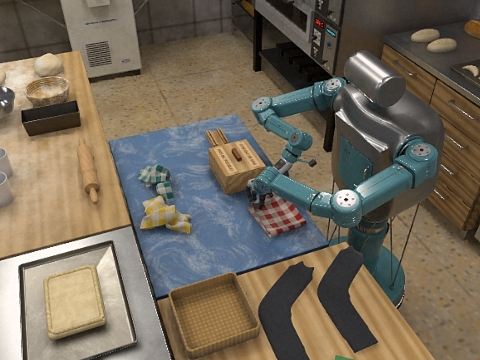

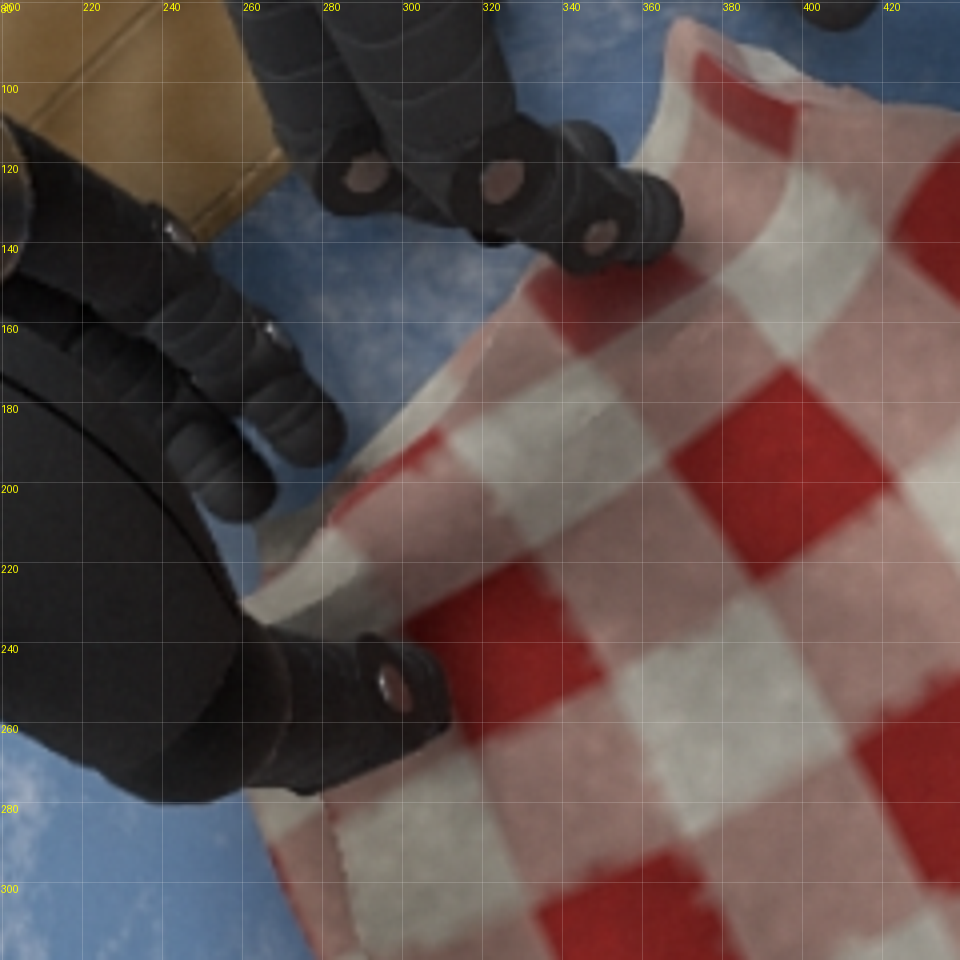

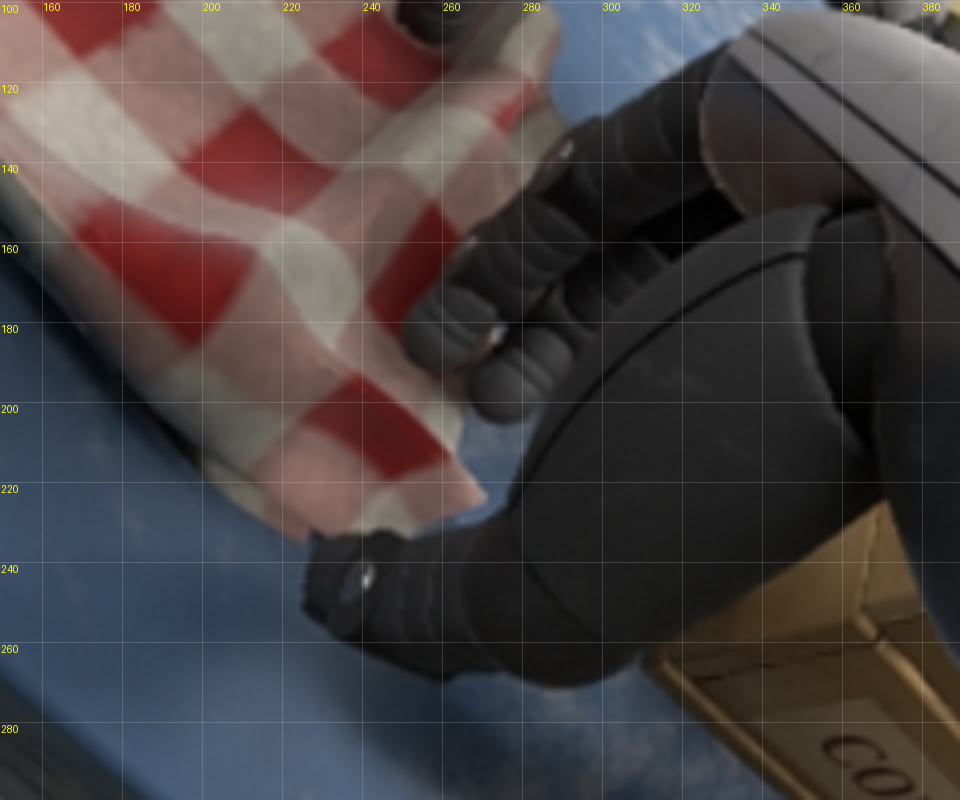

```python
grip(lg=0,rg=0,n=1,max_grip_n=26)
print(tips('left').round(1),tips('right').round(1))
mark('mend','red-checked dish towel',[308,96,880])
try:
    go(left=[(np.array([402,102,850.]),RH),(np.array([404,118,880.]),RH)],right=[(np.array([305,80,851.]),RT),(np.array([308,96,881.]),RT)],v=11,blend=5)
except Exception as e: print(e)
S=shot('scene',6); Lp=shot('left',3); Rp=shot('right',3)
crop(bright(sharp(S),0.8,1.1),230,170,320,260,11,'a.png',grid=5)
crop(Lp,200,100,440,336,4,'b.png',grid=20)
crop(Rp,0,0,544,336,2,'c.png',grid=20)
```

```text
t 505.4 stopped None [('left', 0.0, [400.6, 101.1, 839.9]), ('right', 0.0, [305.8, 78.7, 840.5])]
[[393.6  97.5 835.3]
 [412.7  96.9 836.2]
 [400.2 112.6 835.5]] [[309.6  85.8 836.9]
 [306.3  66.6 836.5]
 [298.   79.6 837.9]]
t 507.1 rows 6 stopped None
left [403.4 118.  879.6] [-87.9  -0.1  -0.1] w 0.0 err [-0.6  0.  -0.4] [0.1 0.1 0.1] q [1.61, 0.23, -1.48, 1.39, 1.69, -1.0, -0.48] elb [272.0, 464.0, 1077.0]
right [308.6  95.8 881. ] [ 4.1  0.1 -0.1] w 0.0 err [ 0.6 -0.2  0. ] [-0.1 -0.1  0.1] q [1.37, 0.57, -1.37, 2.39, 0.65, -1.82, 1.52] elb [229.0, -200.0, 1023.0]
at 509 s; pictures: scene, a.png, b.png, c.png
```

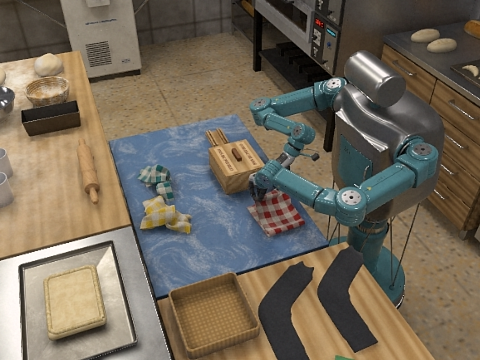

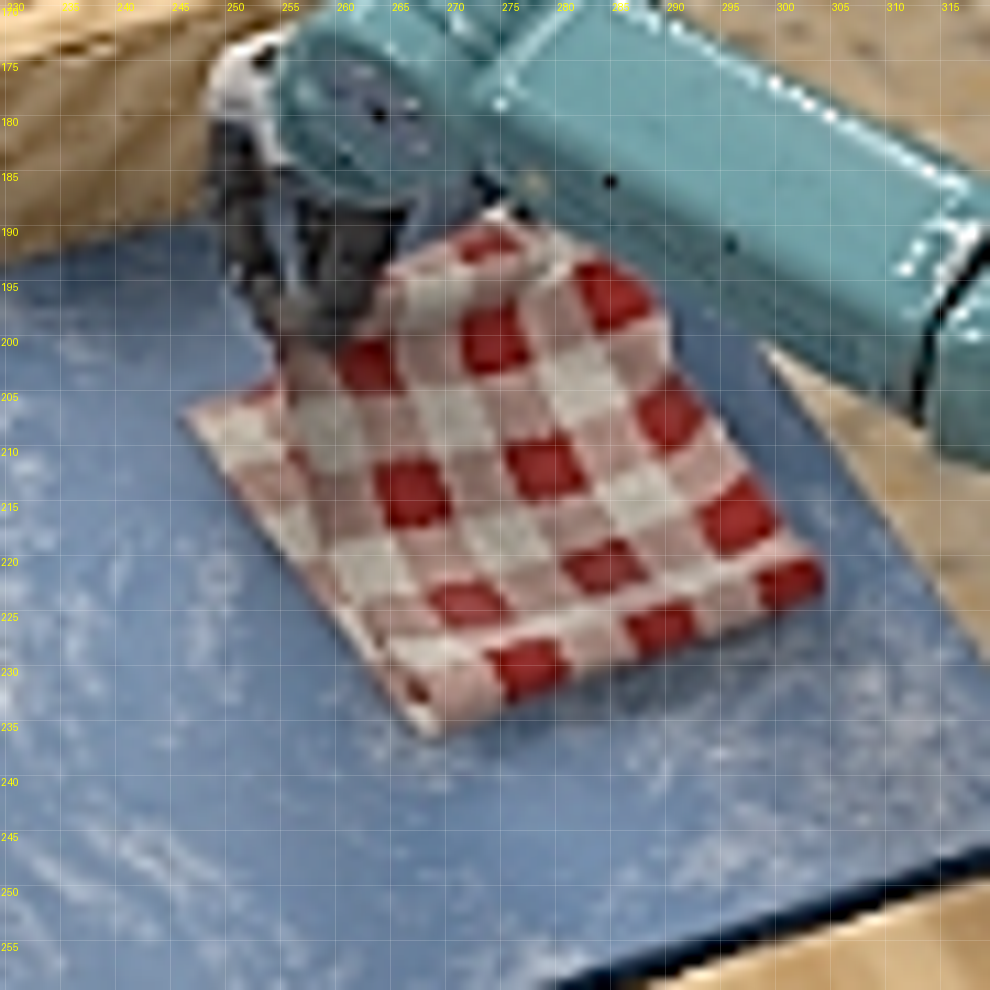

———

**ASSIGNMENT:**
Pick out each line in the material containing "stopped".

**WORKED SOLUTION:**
t 505.4 stopped None [('left', 0.0, [400.6, 101.1, 839.9]), ('right', 0.0, [305.8, 78.7, 840.5])]
t 507.1 rows 6 stopped None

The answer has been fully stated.